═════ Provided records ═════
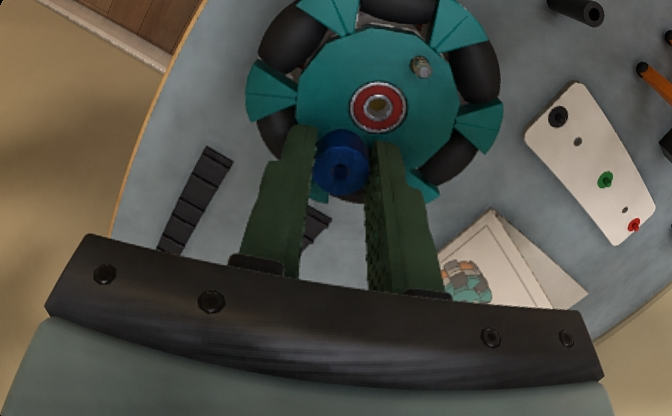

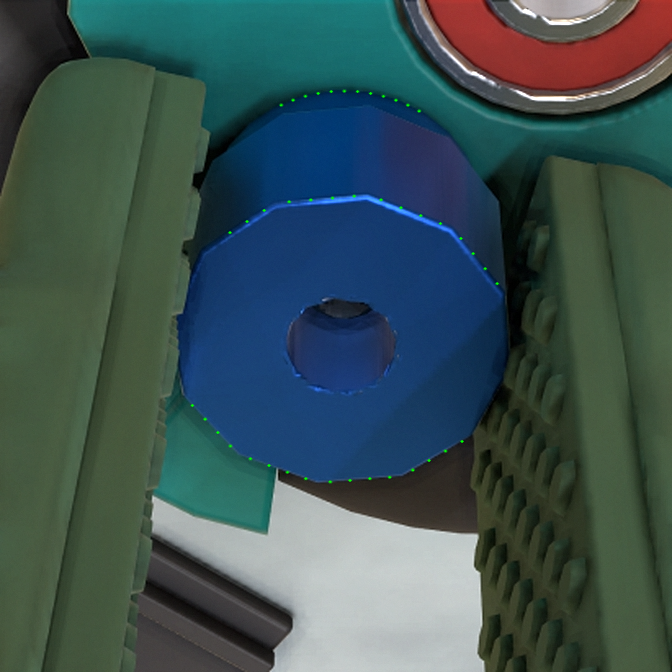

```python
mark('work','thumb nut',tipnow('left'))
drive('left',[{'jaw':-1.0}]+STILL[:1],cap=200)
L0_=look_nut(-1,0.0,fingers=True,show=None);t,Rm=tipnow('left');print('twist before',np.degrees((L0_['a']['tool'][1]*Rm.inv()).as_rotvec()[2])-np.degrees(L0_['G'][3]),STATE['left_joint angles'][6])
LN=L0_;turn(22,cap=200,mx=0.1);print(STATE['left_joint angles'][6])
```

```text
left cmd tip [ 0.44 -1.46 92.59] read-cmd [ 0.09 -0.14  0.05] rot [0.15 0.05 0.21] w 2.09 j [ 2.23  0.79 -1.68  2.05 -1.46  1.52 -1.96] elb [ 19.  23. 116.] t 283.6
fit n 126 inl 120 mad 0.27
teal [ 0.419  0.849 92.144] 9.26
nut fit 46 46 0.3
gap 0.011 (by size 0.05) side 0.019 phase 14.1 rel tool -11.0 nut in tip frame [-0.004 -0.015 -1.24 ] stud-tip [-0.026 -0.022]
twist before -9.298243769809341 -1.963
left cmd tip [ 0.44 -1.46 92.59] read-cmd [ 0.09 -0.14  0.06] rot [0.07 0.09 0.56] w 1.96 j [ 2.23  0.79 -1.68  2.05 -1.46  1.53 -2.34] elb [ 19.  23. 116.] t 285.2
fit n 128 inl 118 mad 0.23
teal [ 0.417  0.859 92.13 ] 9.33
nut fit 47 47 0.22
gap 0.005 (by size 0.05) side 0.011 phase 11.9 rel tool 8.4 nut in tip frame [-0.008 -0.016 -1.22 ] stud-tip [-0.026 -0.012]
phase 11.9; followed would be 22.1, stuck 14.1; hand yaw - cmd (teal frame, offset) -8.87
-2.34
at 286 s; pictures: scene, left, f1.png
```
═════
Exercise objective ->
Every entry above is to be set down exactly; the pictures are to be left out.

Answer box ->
```python
mark('work','thumb nut',tipnow('left'))
drive('left',[{'jaw':-1.0}]+STILL[:1],cap=200)
L0_=look_nut(-1,0.0,fingers=True,show=None);t,Rm=tipnow('left');print('twist before',np.degrees((L0_['a']['tool'][1]*Rm.inv()).as_rotvec()[2])-np.degrees(L0_['G'][3]),STATE['left_joint angles'][6])
LN=L0_;turn(22,cap=200,mx=0.1);print(STATE['left_joint angles'][6])
```

```text
left cmd tip [ 0.44 -1.46 92.59] read-cmd [ 0.09 -0.14  0.05] rot [0.15 0.05 0.21] w 2.09 j [ 2.23  0.79 -1.68  2.05 -1.46  1.52 -1.96] elb [ 19.  23. 116.] t 283.6
fit n 126 inl 120 mad 0.27
teal [ 0.419  0.849 92.144] 9.26
nut fit 46 46 0.3
gap 0.011 (by size 0.05) side 0.019 phase 14.1 rel tool -11.0 nut in tip frame [-0.004 -0.015 -1.24 ] stud-tip [-0.026 -0.022]
twist before -9.298243769809341 -1.963
left cmd tip [ 0.44 -1.46 92.59] read-cmd [ 0.09 -0.14  0.06] rot [0.07 0.09 0.56] w 1.96 j [ 2.23  0.79 -1.68  2.05 -1.46  1.53 -2.34] elb [ 19.  23. 116.] t 285.2
fit n 128 inl 118 mad 0.23
teal [ 0.417  0.859 92.13 ] 9.33
nut fit 47 47 0.22
gap 0.005 (by size 0.05) side 0.011 phase 11.9 rel tool 8.4 nut in tip frame [-0.008 -0.016 -1.22 ] stud-tip [-0.026 -0.012]
phase 11.9; followed would be 22.1, stuck 14.1; hand yaw - cmd (teal frame, offset) -8.87
-2.34
at 286 s; pictures: scene, left, f1.png
```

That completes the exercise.